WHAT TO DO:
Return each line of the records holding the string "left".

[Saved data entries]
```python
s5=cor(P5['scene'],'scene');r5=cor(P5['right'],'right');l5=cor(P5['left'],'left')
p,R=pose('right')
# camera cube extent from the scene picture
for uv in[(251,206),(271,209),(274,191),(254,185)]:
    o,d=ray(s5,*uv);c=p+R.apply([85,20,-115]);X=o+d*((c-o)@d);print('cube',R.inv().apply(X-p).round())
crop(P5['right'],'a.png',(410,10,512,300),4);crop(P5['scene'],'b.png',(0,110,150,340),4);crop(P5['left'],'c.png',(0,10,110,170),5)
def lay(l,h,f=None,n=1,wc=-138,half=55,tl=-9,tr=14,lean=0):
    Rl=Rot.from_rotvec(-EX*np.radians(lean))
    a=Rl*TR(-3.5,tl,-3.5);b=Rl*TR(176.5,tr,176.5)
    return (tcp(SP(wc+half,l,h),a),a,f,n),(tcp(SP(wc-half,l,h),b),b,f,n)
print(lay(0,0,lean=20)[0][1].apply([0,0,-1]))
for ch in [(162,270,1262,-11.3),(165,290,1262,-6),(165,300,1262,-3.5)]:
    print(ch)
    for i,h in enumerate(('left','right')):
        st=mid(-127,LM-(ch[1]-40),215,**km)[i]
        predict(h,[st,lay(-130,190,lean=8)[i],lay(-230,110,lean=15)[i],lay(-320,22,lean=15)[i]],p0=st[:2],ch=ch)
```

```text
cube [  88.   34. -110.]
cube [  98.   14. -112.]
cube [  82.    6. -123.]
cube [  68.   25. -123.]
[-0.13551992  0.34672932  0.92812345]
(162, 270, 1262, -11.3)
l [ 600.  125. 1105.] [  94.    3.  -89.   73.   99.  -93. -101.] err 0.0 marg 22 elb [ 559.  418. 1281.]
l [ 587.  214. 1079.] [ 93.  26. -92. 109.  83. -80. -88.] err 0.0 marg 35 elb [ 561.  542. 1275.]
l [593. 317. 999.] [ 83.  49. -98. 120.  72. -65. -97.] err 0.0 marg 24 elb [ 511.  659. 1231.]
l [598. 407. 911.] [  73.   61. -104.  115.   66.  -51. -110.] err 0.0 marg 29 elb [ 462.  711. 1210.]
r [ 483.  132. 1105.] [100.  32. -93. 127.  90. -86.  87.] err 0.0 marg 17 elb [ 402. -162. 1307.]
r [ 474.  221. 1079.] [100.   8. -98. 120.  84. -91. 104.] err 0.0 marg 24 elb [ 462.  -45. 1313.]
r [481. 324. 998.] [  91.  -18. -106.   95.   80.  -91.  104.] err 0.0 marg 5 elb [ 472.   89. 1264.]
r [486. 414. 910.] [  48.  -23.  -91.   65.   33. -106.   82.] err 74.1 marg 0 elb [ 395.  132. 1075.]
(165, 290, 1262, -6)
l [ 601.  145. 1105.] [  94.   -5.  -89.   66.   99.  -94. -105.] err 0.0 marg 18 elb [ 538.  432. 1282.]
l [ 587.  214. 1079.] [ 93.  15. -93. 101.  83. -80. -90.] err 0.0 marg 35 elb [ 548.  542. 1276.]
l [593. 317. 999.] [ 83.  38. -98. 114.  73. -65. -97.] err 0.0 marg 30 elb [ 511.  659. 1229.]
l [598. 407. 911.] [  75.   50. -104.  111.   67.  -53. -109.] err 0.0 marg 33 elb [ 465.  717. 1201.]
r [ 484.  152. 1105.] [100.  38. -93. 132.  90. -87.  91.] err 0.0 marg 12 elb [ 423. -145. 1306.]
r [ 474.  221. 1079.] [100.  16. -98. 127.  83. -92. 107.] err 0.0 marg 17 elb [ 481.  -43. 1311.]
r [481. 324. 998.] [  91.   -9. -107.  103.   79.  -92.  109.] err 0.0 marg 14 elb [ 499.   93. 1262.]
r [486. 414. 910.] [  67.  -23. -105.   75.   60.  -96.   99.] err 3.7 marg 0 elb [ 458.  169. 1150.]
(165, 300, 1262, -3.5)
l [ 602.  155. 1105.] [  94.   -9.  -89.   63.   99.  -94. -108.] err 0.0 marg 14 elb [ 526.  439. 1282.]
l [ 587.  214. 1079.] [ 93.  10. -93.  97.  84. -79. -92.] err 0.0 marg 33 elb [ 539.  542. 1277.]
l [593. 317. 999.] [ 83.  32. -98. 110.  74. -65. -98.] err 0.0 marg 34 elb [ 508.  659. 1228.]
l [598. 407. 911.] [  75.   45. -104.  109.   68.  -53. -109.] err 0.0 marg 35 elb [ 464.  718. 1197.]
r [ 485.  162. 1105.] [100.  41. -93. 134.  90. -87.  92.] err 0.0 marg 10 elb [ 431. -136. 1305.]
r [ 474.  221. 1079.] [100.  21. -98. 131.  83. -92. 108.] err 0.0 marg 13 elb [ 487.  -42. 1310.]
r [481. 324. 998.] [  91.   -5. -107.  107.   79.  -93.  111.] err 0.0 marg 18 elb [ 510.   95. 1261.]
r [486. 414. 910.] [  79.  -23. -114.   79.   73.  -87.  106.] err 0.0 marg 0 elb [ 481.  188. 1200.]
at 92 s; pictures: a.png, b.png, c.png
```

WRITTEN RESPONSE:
s5=cor(P5['scene'],'scene');r5=cor(P5['right'],'right');l5=cor(P5['left'],'left')
crop(P5['right'],'a.png',(410,10,512,300),4);crop(P5['scene'],'b.png',(0,110,150,340),4);crop(P5['left'],'c.png',(0,10,110,170),5)
    for i,h in enumerate(('left','right')):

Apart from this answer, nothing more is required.